The researchers noted that traffic controllers may communicate with one another and also with a central server to share information on current traffic conditions. In many scenarios, radios--typically operating in the industrial, scientific and medical (ISM) bands at 900 MHz or 5.8 GHz, or in the 4.9 GHz band allocated for public safety--are used in a point-to-point or point-to-multipoint configuration to provide connectivity. The actual system the group investigated relied upon employed commercially available radios that operate on the ISM band at either 900 MHz or 5.8 MHz.
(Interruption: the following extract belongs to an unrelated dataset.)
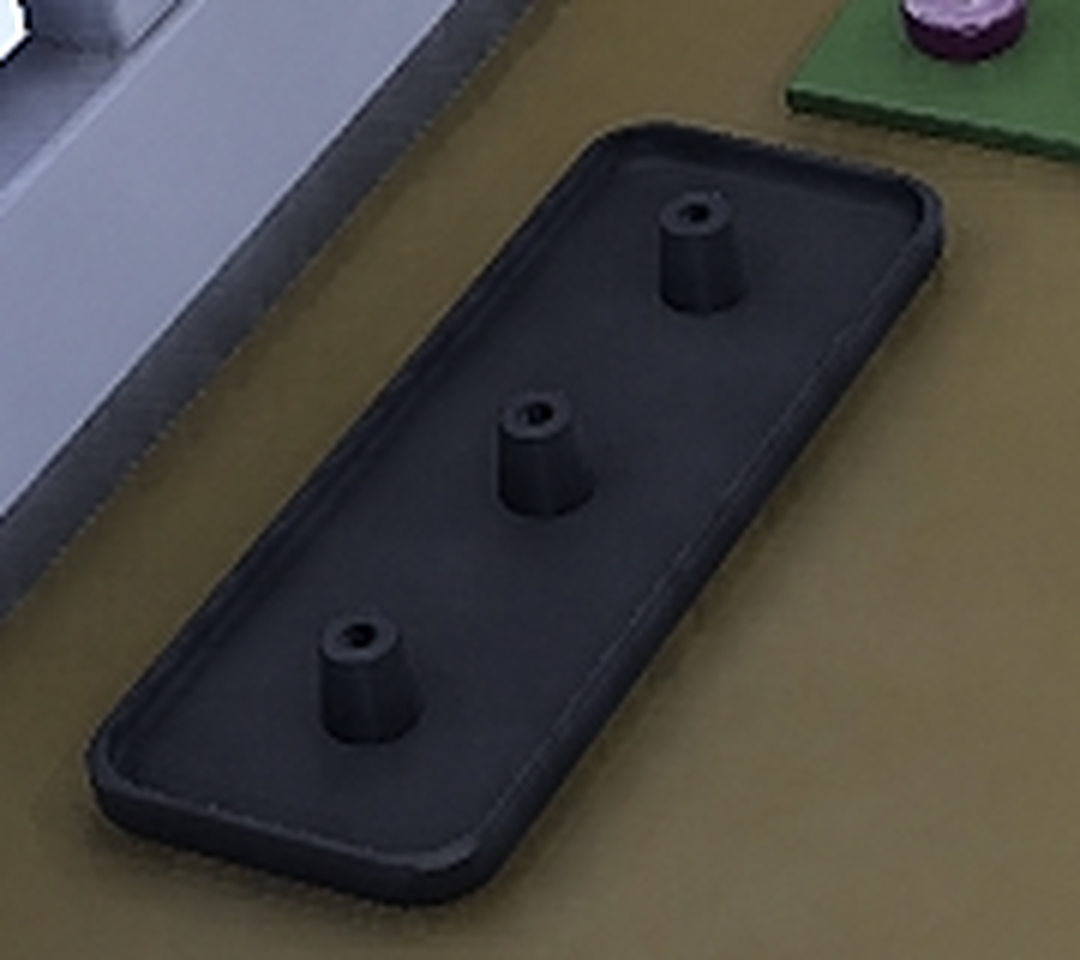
"Many of the issues we discovered during our investigation were problems with the wireless network configuration," the researchers said. They noted that the 5.8 GHz radios used in the deployment were more vulnerable to attack than the 900 MHz radios.

"In the case of the 5.8 GHz radios, any attacker with a wireless card capable of 5.8 GHz communication is able to identify the SSIDs of infrastructure networks," the researchers said. They noted that although the 5.8 GHz radios used in the traffic system are not usually sold to the public, "previous work has shown social engineering to be effective in obtaining radio hardware."
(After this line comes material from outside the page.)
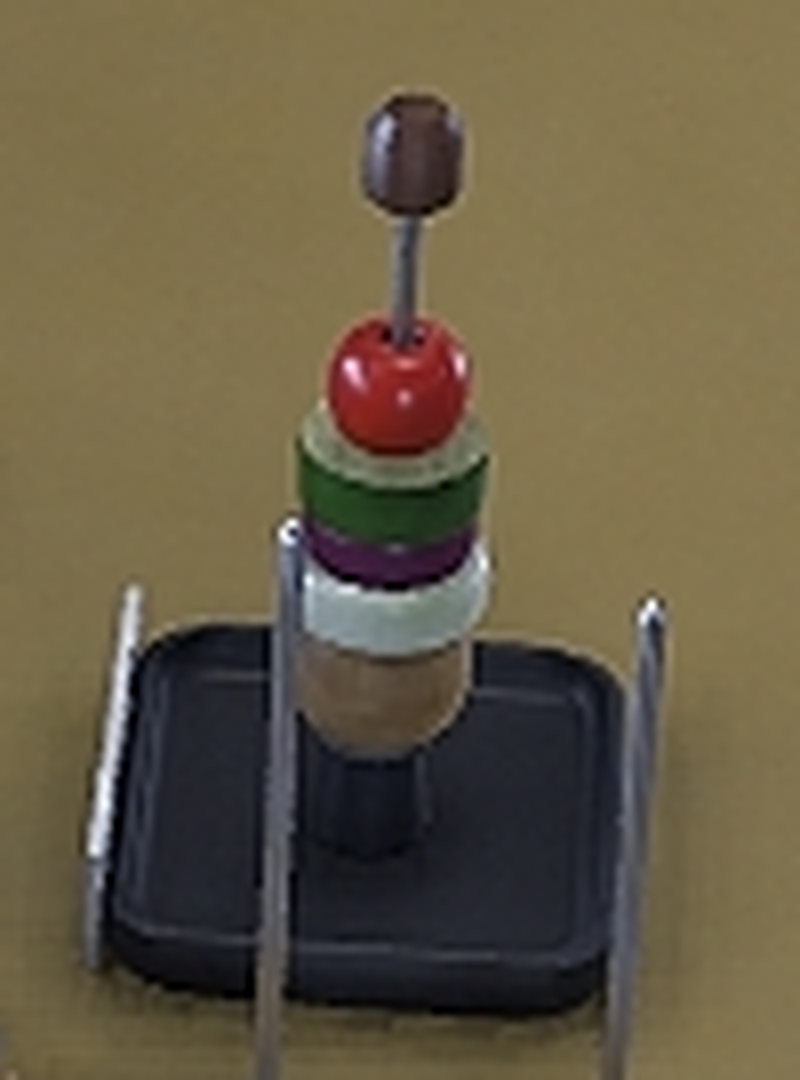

One simple tactic to protect the network would be to disable SSID broadcasting. "While this does little to deter a determined adversary, it prevents casual observers and curious teenagers from noticing that the networks exist," according to the researchers. They added that since 5.8 GHz radios support WPA2 encryption, that should be enabled in the field.

Halderman and his group noted that their findings have broad implications for other embedded systems, which are key to the Internet of Things (IoT) concept in which billions of physical objects are equipped with IP addresses for Internet connectivity. The group said connected cars, electronic voting machines and medical devices are all subject to hacking. "Rather than applying weak incremental defenses, leaving security for future work, or shirking responsibility entirely, designers should take a proactive approach to security," the researchers warned.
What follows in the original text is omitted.